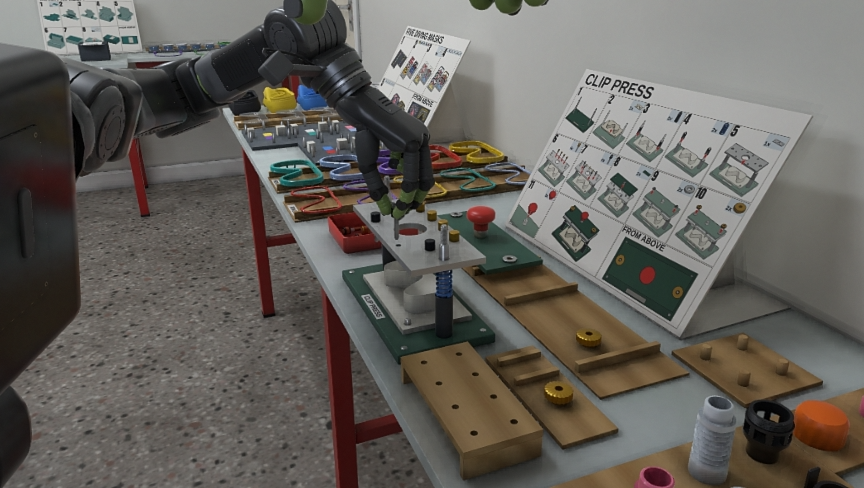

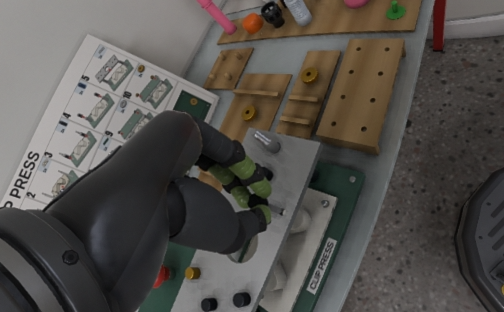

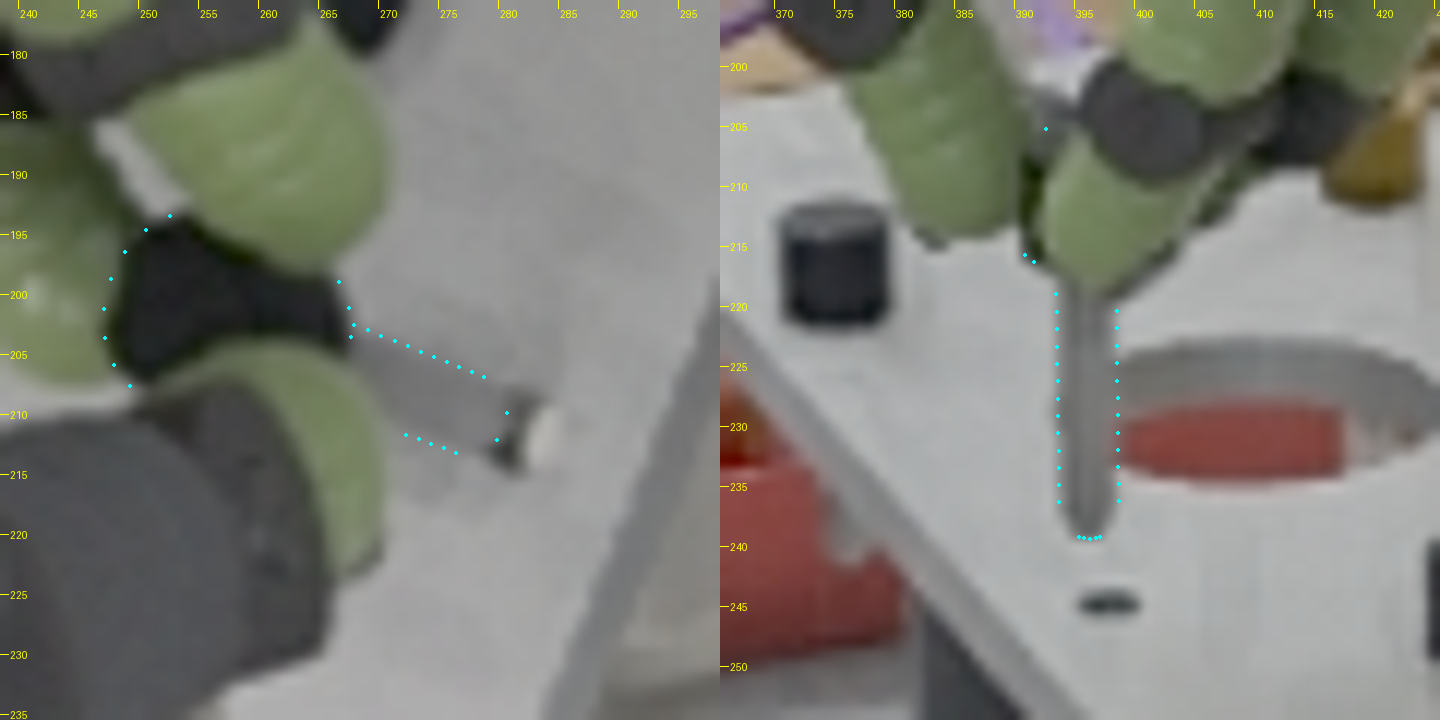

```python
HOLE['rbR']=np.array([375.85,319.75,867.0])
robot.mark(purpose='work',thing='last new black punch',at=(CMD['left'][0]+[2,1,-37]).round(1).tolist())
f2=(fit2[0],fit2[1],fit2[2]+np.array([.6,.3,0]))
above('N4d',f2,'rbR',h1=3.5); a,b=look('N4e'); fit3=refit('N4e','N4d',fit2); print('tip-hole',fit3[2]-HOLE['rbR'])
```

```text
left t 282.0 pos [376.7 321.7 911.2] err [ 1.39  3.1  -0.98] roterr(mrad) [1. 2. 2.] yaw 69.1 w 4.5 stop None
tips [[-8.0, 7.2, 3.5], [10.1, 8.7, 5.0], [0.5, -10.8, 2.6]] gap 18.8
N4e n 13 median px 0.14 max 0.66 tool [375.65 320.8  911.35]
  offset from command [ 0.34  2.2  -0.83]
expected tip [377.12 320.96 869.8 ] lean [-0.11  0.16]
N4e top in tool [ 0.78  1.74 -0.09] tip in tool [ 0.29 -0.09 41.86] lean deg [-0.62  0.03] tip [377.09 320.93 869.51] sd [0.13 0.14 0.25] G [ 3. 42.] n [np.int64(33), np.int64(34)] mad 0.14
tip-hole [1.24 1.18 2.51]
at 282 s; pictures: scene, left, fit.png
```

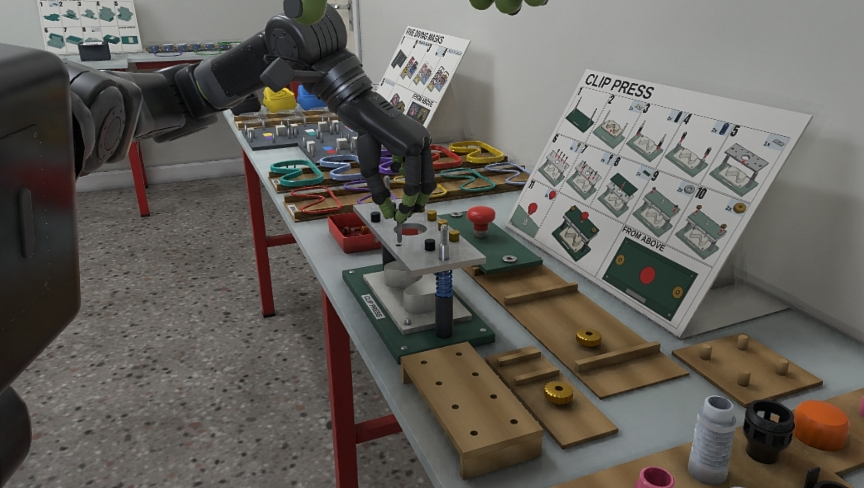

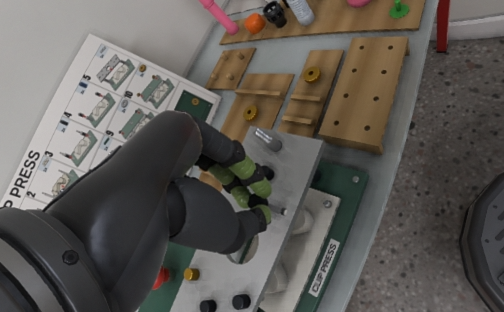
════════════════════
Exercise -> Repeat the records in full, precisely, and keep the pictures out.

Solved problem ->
```python
HOLE['rbR']=np.array([375.85,319.75,867.0])
robot.mark(purpose='work',thing='last new black punch',at=(CMD['left'][0]+[2,1,-37]).round(1).tolist())
f2=(fit2[0],fit2[1],fit2[2]+np.array([.6,.3,0]))
above('N4d',f2,'rbR',h1=3.5); a,b=look('N4e'); fit3=refit('N4e','N4d',fit2); print('tip-hole',fit3[2]-HOLE['rbR'])
```

```text
left t 282.0 pos [376.7 321.7 911.2] err [ 1.39  3.1  -0.98] roterr(mrad) [1. 2. 2.] yaw 69.1 w 4.5 stop None
tips [[-8.0, 7.2, 3.5], [10.1, 8.7, 5.0], [0.5, -10.8, 2.6]] gap 18.8
N4e n 13 median px 0.14 max 0.66 tool [375.65 320.8  911.35]
  offset from command [ 0.34  2.2  -0.83]
expected tip [377.12 320.96 869.8 ] lean [-0.11  0.16]
N4e top in tool [ 0.78  1.74 -0.09] tip in tool [ 0.29 -0.09 41.86] lean deg [-0.62  0.03] tip [377.09 320.93 869.51] sd [0.13 0.14 0.25] G [ 3. 42.] n [np.int64(33), np.int64(34)] mad 0.14
tip-hole [1.24 1.18 2.51]
at 282 s; pictures: scene, left, fit.png
```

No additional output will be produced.